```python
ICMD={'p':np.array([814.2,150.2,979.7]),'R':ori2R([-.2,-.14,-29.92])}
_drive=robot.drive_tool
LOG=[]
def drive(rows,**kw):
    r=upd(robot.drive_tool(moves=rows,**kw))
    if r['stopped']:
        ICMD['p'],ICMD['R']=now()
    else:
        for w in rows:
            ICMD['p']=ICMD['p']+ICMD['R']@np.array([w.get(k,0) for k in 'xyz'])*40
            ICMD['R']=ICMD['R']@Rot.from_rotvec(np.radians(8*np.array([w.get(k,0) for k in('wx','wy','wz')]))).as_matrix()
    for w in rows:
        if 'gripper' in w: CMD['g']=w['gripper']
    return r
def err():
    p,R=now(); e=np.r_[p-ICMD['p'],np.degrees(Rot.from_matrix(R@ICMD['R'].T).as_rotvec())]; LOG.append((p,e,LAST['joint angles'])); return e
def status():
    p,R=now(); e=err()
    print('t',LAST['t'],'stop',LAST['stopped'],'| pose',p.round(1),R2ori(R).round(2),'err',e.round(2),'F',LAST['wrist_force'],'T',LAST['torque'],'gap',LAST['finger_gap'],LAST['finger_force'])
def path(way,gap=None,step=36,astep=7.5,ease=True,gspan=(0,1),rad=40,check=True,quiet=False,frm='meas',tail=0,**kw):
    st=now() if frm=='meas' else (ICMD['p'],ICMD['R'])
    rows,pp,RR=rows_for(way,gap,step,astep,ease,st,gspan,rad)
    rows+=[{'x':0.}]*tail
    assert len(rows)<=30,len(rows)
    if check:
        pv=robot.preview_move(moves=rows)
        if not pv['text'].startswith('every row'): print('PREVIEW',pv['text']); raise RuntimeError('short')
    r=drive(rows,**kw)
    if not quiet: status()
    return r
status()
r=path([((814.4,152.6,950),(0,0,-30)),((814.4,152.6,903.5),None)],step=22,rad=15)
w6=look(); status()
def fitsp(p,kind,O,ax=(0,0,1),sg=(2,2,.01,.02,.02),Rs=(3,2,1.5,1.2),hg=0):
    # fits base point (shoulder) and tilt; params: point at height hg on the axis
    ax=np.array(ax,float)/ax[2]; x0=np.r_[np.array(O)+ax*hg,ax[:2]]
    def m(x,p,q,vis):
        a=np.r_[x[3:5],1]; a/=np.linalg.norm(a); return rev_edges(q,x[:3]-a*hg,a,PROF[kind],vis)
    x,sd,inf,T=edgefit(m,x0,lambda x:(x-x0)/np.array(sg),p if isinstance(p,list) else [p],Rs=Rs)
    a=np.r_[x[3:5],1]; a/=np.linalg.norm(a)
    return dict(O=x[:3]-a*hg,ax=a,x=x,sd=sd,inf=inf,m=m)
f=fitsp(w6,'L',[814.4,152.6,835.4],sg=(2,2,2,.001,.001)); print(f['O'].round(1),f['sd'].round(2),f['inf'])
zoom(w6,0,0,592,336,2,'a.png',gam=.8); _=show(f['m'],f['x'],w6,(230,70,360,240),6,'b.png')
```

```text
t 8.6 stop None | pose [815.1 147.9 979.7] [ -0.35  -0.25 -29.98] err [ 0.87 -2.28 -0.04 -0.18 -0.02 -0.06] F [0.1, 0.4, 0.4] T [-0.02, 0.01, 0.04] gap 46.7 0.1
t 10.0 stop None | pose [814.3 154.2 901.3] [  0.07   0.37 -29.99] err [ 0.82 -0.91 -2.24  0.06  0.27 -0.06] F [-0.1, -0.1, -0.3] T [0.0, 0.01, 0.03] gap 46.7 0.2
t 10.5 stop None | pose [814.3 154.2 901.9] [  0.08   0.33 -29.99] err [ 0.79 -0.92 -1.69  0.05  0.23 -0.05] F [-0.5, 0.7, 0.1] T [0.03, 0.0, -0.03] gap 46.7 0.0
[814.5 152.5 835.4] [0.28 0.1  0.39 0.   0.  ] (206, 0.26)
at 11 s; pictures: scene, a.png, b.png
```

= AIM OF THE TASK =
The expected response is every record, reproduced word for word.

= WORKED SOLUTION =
```python
ICMD={'p':np.array([814.2,150.2,979.7]),'R':ori2R([-.2,-.14,-29.92])}
_drive=robot.drive_tool
LOG=[]
def drive(rows,**kw):
    r=upd(robot.drive_tool(moves=rows,**kw))
    if r['stopped']:
        ICMD['p'],ICMD['R']=now()
    else:
        for w in rows:
            ICMD['p']=ICMD['p']+ICMD['R']@np.array([w.get(k,0) for k in 'xyz'])*40
            ICMD['R']=ICMD['R']@Rot.from_rotvec(np.radians(8*np.array([w.get(k,0) for k in('wx','wy','wz')]))).as_matrix()
    for w in rows:
        if 'gripper' in w: CMD['g']=w['gripper']
    return r
def err():
    p,R=now(); e=np.r_[p-ICMD['p'],np.degrees(Rot.from_matrix(R@ICMD['R'].T).as_rotvec())]; LOG.append((p,e,LAST['joint angles'])); return e
def status():
    p,R=now(); e=err()
    print('t',LAST['t'],'stop',LAST['stopped'],'| pose',p.round(1),R2ori(R).round(2),'err',e.round(2),'F',LAST['wrist_force'],'T',LAST['torque'],'gap',LAST['finger_gap'],LAST['finger_force'])
def path(way,gap=None,step=36,astep=7.5,ease=True,gspan=(0,1),rad=40,check=True,quiet=False,frm='meas',tail=0,**kw):
    st=now() if frm=='meas' else (ICMD['p'],ICMD['R'])
    rows,pp,RR=rows_for(way,gap,step,astep,ease,st,gspan,rad)
    rows+=[{'x':0.}]*tail
    assert len(rows)<=30,len(rows)
    if check:
        pv=robot.preview_move(moves=rows)
        if not pv['text'].startswith('every row'): print('PREVIEW',pv['text']); raise RuntimeError('short')
    r=drive(rows,**kw)
    if not quiet: status()
    return r
status()
r=path([((814.4,152.6,950),(0,0,-30)),((814.4,152.6,903.5),None)],step=22,rad=15)
w6=look(); status()
def fitsp(p,kind,O,ax=(0,0,1),sg=(2,2,.01,.02,.02),Rs=(3,2,1.5,1.2),hg=0):
    # fits base point (shoulder) and tilt; params: point at height hg on the axis
    ax=np.array(ax,float)/ax[2]; x0=np.r_[np.array(O)+ax*hg,ax[:2]]
    def m(x,p,q,vis):
        a=np.r_[x[3:5],1]; a/=np.linalg.norm(a); return rev_edges(q,x[:3]-a*hg,a,PROF[kind],vis)
    x,sd,inf,T=edgefit(m,x0,lambda x:(x-x0)/np.array(sg),p if isinstance(p,list) else [p],Rs=Rs)
    a=np.r_[x[3:5],1]; a/=np.linalg.norm(a)
    return dict(O=x[:3]-a*hg,ax=a,x=x,sd=sd,inf=inf,m=m)
f=fitsp(w6,'L',[814.4,152.6,835.4],sg=(2,2,2,.001,.001)); print(f['O'].round(1),f['sd'].round(2),f['inf'])
zoom(w6,0,0,592,336,2,'a.png',gam=.8); _=show(f['m'],f['x'],w6,(230,70,360,240),6,'b.png')
```

```text
t 8.6 stop None | pose [815.1 147.9 979.7] [ -0.35  -0.25 -29.98] err [ 0.87 -2.28 -0.04 -0.18 -0.02 -0.06] F [0.1, 0.4, 0.4] T [-0.02, 0.01, 0.04] gap 46.7 0.1
t 10.0 stop None | pose [814.3 154.2 901.3] [  0.07   0.37 -29.99] err [ 0.82 -0.91 -2.24  0.06  0.27 -0.06] F [-0.1, -0.1, -0.3] T [0.0, 0.01, 0.03] gap 46.7 0.2
t 10.5 stop None | pose [814.3 154.2 901.9] [  0.08   0.33 -29.99] err [ 0.79 -0.92 -1.69  0.05  0.23 -0.05] F [-0.5, 0.7, 0.1] T [0.03, 0.0, -0.03] gap 46.7 0.0
[814.5 152.5 835.4] [0.28 0.1  0.39 0.   0.  ] (206, 0.26)
at 11 s; pictures: scene, a.png, b.png
```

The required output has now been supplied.